Voici une œuvre qui porte bien son titre, mélange de croyances légendaires et de réflexions personnelles résolument fidèles à l’esprit de son époque. Côté légendes, Blanche Lamontagne-Beauregard explore leur face sombre ou lumineuse. Le surnaturel circule au sein de cet univers, intervient pour récompenser comme pour punir, ou de manière corrective ainsi qu’en témoigne la mesure de blé donnée et retrouvée intacte, ou ce paysan qui oublie de se signer devant la croix de chemin malgré l’avertissement de ses bœufs.
Dans cet univers où tout est signe et rien n’est absurde, on craint la colère des quêteux qui ne reçoivent pas la charité, on subodore la présence des défunts qui cohabitent avec les vivants ou reviennent hanter les lieux où ils ont vécu. On se garde de fréquenter la forêt la nuit pour éviter loups-garous et diablotins qui en prennent possession. La foi engendre des miracles qu’on peut refuser par peur de se perdre dans le mal à l’exemple de cette jeune aveugle guérie miraculeusement par sainte Anne et qui la prie de reprendre son don de peur de sombrer dans une vie de péchés.

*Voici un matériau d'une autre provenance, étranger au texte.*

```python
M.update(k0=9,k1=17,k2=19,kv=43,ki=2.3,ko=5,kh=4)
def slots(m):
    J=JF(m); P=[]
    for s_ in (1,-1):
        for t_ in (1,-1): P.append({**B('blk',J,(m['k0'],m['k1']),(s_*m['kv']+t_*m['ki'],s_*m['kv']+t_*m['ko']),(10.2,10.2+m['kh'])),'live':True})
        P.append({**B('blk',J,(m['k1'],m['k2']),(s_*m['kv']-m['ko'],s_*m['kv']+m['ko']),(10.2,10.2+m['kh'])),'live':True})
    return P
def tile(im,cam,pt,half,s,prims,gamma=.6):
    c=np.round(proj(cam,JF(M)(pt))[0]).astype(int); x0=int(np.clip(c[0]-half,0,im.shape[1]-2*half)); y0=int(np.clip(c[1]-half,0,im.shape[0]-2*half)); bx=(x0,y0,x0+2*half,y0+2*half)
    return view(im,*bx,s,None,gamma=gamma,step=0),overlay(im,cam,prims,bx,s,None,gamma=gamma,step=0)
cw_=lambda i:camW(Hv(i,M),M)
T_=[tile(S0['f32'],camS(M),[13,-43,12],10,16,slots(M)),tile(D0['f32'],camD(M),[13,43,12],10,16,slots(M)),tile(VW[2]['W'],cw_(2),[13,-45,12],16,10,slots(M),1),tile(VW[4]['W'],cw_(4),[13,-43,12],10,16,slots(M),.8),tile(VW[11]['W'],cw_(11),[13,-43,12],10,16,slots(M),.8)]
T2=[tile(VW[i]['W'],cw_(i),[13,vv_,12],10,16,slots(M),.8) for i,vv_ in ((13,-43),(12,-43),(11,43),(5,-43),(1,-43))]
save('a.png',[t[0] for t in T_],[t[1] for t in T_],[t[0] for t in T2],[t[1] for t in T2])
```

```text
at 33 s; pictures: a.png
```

À cet univers où « tout vit, tout est plein d’âmes », l’autrice ajoute des commentaires sur l’état du monde. Elle vante les vertus de l’hygiène, s’inquiète pour la survie de la langue française, craint pour ceux qui sont incapables de résister à l’appel du large, relate le naufrage de l’armada de Walker venu s’emparer de la Nouvelle-France.
Blanche Lamontagne-Beauregard possède un style appliqué qui témoigne d’une certaine manière d’écrire à son époque. Elle écrit bien, trop bien, de sorte qu’il s’en dégage un certain académisme lisse, sans aspérités ni relief qui me pousse à le qualifier de scolaire, celui qu’on apprend à l’école du bien dire et du bien écrire. Tout est trop parfait. Récits et Légendes relève davantage de la sociologie littéraire que de la littérature. Ces textes témoignent d’une époque, d’une certaine manière de vivre et de penser. [BB]                                                                                                 

Références

  • Lemire, Maurice, Dictionnaire des œuvres littéraires du Québec II, p. 944-945.